Mean efficiency uplift
+17.03%
95% bootstrap CI
+16.92% to +17.14%
Equal-minutes clipped uplift
+$24,157
Mean added cases
+14.9
per 31-day pilot
Monte Carlo output table
Metric FIFO proxy SurgiSync Optimization Difference / uplift
Mean margin per 31-day pilot $142,750 $168,153 +$25,402
Mean margin efficiency $11.67/min $13.64/min +17.03%
Mean OR minutes used 12,234 12,325 +0.76%
Mean scheduled cases 78.8 93.7 +14.9 cases
95% CI for efficiency uplift +16.92% to +17.14%
95% CI for clipped uplift $24,016 to $24,299
Equal-minutes clipped uplift +$24,157
Equal-minutes control: SurgiSync used nearly equivalent OR time versus FIFO, with a mean optimized-minutes difference of +0.76%. When evaluated at FIFO-equivalent minutes, the simulated clipped margin uplift remained positive.
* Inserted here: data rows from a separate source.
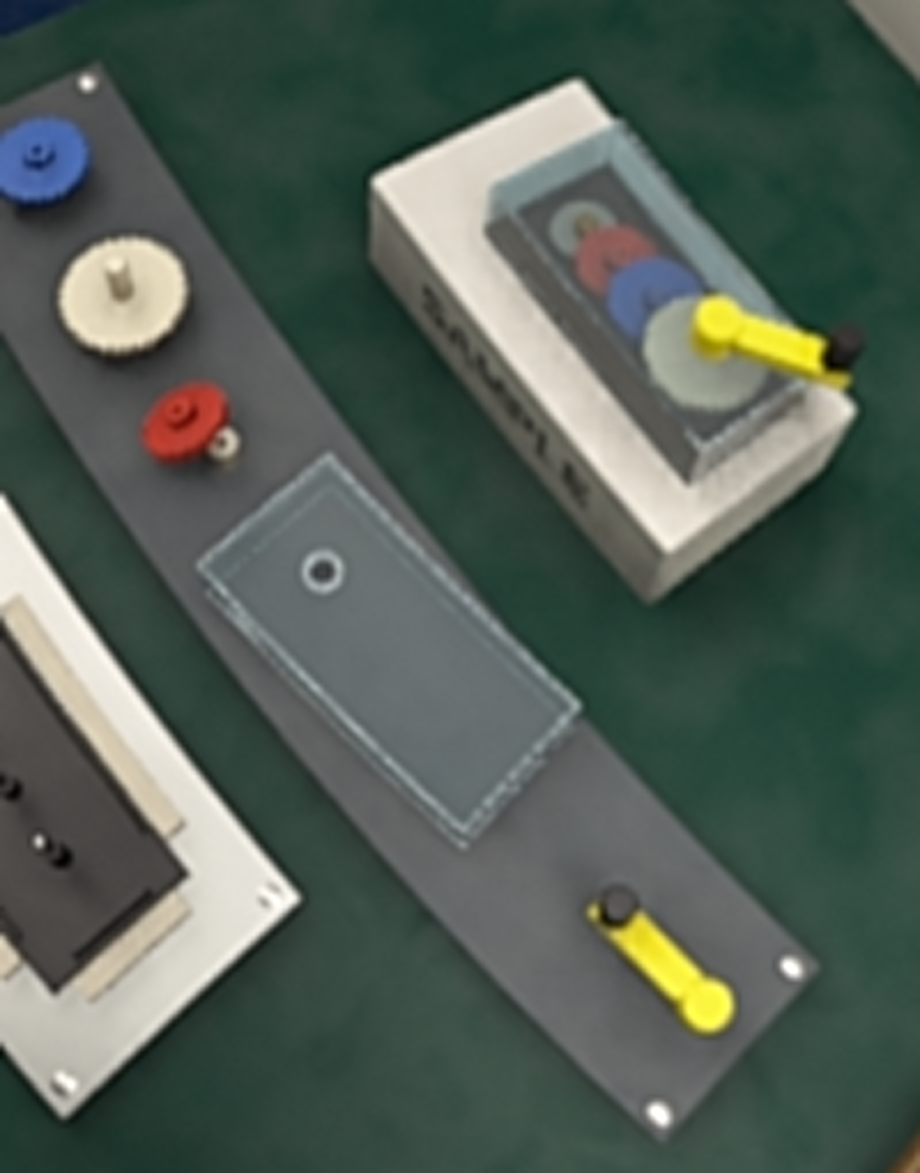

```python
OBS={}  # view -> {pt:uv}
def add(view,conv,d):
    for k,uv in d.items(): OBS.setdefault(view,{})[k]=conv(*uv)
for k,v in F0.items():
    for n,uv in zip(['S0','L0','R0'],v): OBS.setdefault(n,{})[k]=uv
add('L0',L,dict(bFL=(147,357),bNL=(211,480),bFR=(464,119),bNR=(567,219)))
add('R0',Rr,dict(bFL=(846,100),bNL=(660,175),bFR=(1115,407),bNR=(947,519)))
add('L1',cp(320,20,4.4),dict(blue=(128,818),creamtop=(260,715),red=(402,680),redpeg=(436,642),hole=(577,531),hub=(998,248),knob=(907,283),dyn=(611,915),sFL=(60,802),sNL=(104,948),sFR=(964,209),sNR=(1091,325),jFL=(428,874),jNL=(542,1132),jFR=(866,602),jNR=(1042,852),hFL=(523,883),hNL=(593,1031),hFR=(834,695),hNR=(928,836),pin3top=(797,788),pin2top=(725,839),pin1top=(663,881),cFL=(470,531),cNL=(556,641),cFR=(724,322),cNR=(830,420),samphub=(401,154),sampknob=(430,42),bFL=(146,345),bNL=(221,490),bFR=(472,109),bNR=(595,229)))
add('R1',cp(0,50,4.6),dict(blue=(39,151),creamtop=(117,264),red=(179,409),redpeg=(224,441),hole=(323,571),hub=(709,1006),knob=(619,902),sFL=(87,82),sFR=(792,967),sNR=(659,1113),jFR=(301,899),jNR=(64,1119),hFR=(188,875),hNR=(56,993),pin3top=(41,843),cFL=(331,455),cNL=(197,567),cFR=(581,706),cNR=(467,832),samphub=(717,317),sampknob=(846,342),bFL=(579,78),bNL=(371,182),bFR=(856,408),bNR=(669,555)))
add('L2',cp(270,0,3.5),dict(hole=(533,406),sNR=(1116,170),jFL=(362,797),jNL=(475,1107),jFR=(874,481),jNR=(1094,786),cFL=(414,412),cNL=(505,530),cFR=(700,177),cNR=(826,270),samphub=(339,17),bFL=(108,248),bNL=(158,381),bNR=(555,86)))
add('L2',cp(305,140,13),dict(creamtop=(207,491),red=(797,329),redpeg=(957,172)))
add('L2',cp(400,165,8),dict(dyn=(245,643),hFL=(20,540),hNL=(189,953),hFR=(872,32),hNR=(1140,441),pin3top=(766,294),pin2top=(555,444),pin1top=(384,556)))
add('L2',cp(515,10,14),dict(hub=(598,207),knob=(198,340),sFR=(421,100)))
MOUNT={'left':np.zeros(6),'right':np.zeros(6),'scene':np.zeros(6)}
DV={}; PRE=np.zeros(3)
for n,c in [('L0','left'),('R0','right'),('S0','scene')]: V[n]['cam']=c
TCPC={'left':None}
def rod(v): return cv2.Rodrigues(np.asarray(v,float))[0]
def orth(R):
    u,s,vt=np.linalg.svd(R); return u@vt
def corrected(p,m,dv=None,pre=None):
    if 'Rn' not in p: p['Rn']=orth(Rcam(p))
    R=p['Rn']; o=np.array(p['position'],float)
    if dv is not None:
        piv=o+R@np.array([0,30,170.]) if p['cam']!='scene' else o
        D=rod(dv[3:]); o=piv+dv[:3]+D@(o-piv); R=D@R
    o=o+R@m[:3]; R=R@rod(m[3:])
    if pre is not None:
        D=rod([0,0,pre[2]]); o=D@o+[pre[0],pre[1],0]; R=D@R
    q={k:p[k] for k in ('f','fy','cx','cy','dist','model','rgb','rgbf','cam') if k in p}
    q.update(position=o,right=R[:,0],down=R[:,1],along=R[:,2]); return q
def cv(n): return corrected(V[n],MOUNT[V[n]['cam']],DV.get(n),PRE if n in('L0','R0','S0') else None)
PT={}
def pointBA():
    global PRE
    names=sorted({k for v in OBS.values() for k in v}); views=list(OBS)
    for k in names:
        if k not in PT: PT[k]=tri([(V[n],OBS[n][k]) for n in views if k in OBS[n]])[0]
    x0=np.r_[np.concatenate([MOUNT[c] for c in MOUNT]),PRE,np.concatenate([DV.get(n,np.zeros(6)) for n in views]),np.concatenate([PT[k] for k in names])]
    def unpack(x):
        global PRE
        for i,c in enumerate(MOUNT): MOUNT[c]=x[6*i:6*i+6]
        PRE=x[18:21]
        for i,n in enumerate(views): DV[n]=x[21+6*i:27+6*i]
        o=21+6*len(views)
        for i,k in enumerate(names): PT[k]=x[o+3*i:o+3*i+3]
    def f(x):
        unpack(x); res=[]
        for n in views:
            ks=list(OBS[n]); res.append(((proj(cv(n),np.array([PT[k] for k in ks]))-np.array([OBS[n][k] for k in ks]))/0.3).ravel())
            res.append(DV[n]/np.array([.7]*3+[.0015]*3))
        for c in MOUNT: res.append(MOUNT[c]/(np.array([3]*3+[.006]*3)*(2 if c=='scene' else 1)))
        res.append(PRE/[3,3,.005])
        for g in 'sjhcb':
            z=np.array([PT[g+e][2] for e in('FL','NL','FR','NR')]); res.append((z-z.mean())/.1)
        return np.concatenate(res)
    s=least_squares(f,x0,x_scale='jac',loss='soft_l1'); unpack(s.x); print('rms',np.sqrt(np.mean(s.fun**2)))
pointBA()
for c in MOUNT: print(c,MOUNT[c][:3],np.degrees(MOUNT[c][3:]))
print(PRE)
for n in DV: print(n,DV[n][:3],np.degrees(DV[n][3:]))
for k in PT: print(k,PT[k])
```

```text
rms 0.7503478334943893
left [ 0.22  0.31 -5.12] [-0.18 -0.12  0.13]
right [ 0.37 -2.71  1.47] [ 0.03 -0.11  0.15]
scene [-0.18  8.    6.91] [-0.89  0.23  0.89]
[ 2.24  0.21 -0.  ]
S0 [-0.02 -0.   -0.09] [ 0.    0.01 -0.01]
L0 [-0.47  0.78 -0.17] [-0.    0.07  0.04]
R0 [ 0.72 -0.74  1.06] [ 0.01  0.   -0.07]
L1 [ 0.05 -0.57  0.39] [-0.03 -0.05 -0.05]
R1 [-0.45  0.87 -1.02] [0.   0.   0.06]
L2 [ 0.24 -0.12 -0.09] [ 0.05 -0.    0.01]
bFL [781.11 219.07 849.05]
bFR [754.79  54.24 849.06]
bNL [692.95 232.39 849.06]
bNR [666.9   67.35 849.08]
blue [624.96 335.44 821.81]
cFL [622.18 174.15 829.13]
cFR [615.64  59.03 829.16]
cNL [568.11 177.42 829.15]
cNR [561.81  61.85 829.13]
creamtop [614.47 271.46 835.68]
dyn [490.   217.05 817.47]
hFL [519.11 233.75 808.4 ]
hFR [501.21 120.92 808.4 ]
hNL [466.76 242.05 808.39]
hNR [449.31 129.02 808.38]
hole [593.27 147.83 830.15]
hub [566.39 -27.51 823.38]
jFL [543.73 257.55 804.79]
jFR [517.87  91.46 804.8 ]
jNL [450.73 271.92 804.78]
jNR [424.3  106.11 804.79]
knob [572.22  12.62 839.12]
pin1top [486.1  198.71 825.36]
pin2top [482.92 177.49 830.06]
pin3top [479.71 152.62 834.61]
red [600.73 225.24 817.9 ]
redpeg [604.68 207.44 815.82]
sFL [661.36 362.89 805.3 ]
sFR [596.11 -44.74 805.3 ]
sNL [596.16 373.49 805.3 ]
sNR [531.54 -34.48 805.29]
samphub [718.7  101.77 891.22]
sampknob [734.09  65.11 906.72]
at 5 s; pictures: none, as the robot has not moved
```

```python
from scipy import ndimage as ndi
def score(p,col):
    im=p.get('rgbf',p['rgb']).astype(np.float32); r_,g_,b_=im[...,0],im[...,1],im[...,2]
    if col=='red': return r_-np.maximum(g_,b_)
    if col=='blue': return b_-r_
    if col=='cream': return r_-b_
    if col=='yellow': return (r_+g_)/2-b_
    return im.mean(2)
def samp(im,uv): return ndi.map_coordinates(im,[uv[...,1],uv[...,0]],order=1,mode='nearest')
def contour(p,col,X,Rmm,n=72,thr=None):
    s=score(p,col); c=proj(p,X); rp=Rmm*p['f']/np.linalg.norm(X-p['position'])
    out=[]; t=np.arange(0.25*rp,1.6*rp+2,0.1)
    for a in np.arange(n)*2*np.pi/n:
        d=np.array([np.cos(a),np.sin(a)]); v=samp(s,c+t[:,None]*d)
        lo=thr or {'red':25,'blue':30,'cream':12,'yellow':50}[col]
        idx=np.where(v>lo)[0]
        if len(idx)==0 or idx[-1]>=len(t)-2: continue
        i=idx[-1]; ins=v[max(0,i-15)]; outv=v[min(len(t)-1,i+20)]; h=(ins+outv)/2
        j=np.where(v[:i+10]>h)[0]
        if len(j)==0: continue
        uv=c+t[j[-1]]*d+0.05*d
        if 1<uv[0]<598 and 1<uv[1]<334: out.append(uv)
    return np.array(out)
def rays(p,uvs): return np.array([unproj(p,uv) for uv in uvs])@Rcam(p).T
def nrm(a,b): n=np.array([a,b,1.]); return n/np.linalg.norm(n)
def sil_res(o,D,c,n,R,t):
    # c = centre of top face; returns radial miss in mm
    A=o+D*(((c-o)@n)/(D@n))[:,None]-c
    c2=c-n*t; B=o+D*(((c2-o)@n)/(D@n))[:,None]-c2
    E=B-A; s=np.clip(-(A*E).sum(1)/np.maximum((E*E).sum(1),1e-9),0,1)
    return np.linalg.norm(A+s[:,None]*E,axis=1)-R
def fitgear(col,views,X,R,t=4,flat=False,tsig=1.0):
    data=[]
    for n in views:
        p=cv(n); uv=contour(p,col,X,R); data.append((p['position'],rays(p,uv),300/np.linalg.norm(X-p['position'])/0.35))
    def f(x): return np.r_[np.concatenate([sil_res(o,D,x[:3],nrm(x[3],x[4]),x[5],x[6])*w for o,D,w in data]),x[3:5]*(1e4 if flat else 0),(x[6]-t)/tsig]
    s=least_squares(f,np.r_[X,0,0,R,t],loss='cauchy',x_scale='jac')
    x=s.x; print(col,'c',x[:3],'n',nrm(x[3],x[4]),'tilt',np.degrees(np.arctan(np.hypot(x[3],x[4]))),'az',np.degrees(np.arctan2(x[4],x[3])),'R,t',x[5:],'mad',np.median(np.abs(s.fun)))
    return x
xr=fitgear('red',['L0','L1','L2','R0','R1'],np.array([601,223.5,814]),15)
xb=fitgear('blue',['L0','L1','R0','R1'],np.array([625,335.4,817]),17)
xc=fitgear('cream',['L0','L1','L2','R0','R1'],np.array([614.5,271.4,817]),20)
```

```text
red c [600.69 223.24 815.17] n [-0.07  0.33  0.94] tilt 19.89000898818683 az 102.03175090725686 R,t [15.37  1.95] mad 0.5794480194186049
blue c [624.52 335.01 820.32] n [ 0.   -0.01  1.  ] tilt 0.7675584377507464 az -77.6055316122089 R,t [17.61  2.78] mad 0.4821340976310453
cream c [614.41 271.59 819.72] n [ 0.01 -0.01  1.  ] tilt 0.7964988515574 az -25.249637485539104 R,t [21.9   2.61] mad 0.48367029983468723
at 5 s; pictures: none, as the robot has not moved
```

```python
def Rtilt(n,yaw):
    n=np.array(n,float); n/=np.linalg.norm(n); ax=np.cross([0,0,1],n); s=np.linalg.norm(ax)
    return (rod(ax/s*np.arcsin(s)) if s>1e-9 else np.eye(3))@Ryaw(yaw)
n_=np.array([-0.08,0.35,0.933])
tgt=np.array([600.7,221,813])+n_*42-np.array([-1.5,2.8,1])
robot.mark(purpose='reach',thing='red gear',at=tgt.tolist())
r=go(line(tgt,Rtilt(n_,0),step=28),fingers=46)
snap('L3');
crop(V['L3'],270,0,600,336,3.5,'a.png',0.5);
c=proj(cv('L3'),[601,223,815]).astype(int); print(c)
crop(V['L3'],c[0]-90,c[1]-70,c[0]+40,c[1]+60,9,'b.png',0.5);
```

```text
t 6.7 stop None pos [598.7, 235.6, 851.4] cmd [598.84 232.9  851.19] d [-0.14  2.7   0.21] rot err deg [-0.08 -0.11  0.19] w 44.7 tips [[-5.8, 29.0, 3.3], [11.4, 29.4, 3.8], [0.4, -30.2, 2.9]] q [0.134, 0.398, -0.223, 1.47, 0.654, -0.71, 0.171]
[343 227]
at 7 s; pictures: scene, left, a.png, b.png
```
FIFO comparator note: because source queue-entry timestamps were unavailable in the Monte Carlo run, FIFO was modeled as a TRS-jittered first-in scheduling proxy. Both arms were evaluated under identical sampled case pools, cancellation assumptions, turnover assumptions, and effective capacity.
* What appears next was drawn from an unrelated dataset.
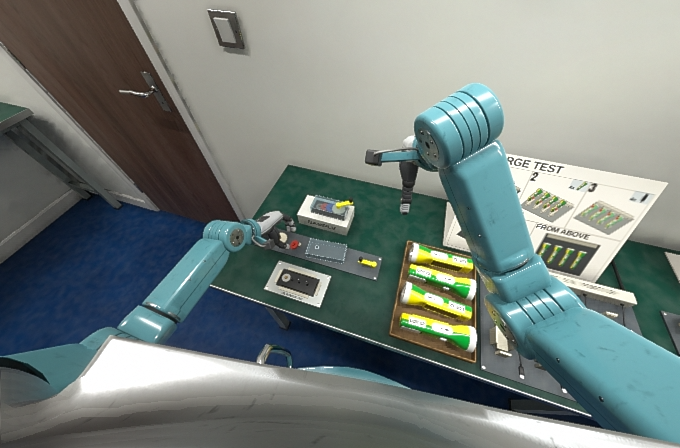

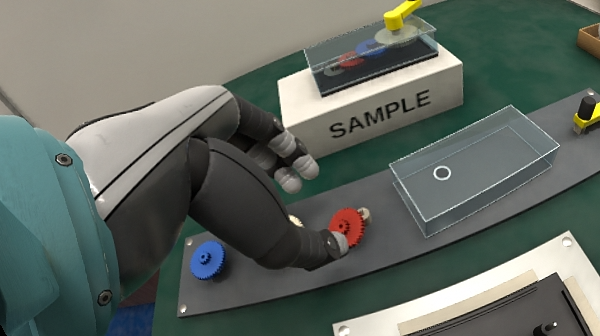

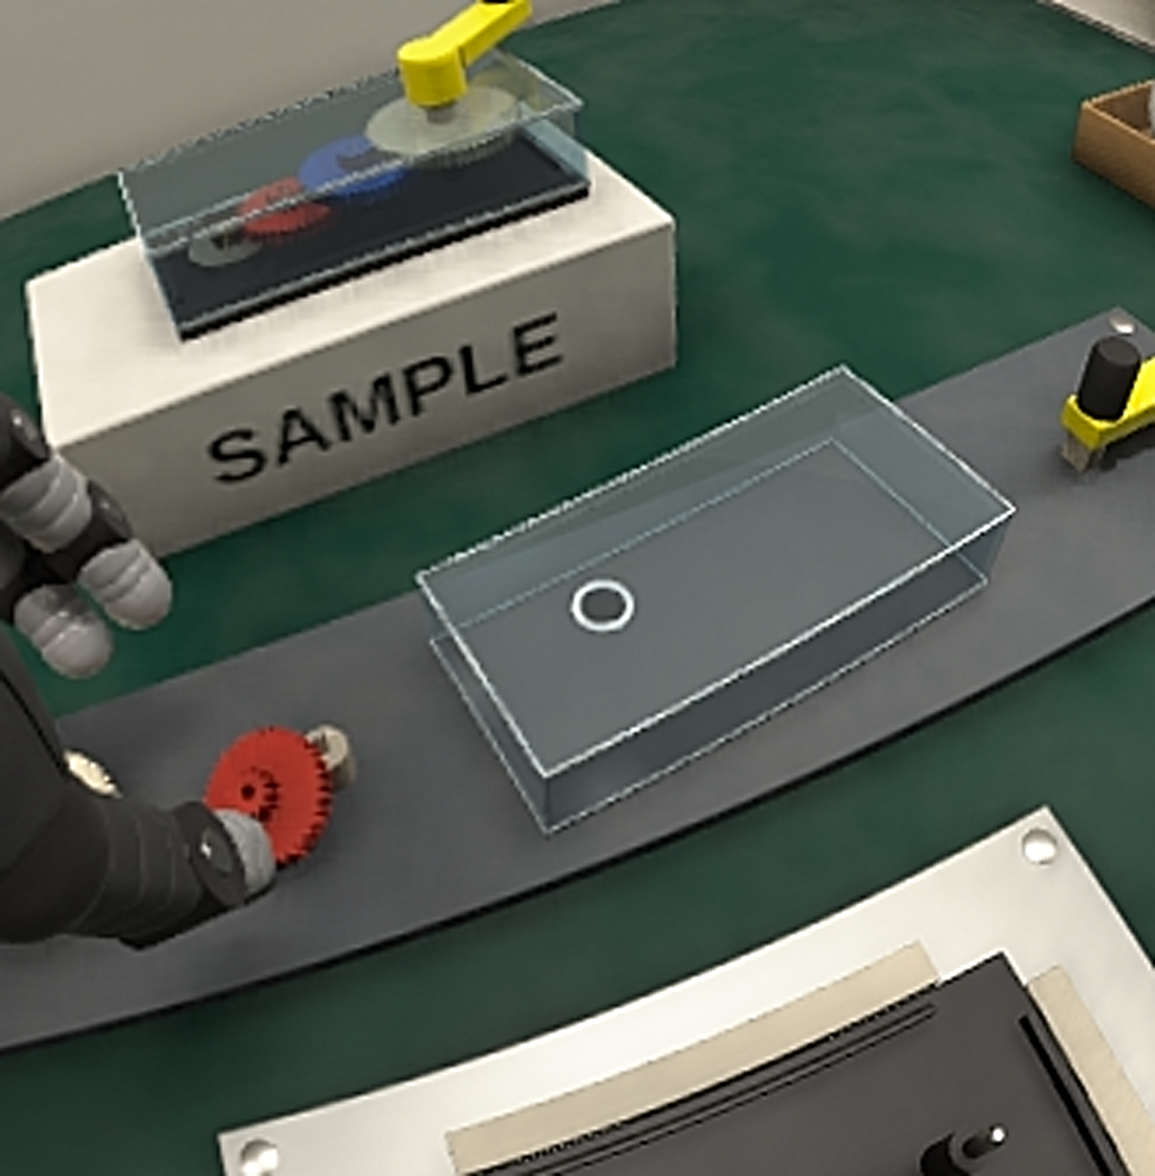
Interpretation: these are simulation outputs and should be interpreted as robustness testing under modeled assumptions, not prospective clinical validation or guaranteed financial performance.
Methodology note

Results are based on retrospective simulation across 1,236 de-identified surgical encounters over a 31-day operating window, comparing FIFO proxy scheduling against SurgiSync optimization under tier-specific TRS thresholds and defined operational constraints. A separate Monte Carlo robustness check used 5,000 paired 31-day pilot replications. In each replication, FIFO and SurgiSync were evaluated under identical sampled case pools, cancellation assumptions, turnover assumptions, and effective OR capacity.

Financial interpretation note

Financial values shown are derived from specialty-aware proxy coefficients used for comparative simulation and prioritization only. They do not represent actual realized reimbursement, profit, or net margin, and should be interpreted as directional financial-efficiency signals.